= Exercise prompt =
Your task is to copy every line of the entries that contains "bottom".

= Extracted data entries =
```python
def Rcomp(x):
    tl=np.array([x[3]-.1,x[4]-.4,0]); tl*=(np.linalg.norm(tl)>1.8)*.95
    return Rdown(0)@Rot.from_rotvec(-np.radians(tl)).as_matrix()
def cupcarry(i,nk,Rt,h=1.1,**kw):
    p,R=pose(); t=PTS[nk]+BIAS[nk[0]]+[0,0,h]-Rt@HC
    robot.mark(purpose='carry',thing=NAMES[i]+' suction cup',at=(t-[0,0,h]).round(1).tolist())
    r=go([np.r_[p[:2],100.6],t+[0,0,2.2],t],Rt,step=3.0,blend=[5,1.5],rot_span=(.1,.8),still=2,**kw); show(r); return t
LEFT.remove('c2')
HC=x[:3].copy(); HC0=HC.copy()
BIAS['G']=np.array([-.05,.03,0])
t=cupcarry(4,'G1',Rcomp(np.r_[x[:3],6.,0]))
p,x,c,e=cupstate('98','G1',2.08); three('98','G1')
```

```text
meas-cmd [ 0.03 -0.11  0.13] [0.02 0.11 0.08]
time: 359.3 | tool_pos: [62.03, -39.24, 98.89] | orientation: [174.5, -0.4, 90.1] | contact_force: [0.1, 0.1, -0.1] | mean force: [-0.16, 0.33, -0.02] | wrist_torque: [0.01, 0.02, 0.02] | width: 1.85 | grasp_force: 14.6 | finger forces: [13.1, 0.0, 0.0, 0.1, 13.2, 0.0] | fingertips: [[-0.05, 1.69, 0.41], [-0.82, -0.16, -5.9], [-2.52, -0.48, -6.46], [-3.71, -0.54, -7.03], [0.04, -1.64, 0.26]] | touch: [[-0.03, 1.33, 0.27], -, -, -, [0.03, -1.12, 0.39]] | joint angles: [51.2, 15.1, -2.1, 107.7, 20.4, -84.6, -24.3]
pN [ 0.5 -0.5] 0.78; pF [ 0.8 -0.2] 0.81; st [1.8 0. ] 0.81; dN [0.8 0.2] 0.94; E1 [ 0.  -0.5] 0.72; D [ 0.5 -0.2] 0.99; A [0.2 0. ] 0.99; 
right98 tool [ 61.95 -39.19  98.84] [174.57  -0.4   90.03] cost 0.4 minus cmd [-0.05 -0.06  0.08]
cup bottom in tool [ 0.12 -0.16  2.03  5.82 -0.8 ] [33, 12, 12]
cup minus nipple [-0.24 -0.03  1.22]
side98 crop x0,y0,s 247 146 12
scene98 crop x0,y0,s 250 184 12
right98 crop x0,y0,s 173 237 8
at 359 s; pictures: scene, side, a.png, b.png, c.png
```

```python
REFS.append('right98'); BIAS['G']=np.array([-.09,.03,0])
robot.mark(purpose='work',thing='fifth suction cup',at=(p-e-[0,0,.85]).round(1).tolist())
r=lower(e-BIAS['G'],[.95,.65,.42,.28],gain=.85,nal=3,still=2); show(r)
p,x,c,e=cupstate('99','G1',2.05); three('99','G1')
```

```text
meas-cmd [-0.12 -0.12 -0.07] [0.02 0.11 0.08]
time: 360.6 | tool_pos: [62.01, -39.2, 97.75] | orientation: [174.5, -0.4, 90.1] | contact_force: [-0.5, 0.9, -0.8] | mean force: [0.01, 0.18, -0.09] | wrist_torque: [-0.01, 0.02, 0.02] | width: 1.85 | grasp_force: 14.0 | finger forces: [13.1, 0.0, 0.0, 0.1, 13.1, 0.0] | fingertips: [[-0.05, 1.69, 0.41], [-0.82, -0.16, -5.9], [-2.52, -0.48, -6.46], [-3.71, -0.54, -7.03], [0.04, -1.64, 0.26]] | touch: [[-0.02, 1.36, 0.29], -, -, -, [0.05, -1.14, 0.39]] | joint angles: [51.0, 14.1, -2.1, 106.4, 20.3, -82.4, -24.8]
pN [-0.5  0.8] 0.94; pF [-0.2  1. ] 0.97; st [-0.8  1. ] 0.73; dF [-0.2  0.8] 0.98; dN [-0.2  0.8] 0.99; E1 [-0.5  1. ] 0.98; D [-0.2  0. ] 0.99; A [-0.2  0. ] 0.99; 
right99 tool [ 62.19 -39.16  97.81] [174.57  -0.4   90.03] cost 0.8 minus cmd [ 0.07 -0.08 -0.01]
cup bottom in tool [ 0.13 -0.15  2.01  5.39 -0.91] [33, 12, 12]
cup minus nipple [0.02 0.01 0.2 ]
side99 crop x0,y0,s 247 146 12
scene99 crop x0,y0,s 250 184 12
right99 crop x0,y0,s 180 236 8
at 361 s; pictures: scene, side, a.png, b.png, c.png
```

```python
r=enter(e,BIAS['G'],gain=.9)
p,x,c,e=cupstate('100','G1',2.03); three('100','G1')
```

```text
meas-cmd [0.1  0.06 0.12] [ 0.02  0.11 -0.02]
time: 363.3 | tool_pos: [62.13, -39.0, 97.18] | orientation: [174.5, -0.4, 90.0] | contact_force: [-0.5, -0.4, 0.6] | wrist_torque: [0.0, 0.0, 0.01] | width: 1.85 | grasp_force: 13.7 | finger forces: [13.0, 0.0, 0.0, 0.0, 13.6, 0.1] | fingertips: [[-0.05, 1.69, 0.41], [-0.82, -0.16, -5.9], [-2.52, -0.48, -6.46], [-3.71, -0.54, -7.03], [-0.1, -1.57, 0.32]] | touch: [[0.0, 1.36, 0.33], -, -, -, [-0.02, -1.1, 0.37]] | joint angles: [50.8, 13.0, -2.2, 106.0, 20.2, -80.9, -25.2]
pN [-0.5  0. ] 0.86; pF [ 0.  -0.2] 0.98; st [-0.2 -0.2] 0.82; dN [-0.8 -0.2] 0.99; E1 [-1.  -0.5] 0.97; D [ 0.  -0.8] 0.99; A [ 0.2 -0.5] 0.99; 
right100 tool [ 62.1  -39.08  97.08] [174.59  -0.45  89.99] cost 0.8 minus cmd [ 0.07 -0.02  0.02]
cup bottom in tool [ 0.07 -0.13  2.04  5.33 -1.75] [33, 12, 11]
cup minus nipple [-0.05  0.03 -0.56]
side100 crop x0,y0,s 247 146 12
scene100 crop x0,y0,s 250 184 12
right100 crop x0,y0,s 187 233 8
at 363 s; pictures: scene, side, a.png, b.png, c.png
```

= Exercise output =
cup bottom in tool [ 0.12 -0.16  2.03  5.82 -0.8 ] [33, 12, 12]
cup bottom in tool [ 0.13 -0.15  2.01  5.39 -0.91] [33, 12, 12]
cup bottom in tool [ 0.07 -0.13  2.04  5.33 -1.75] [33, 12, 11]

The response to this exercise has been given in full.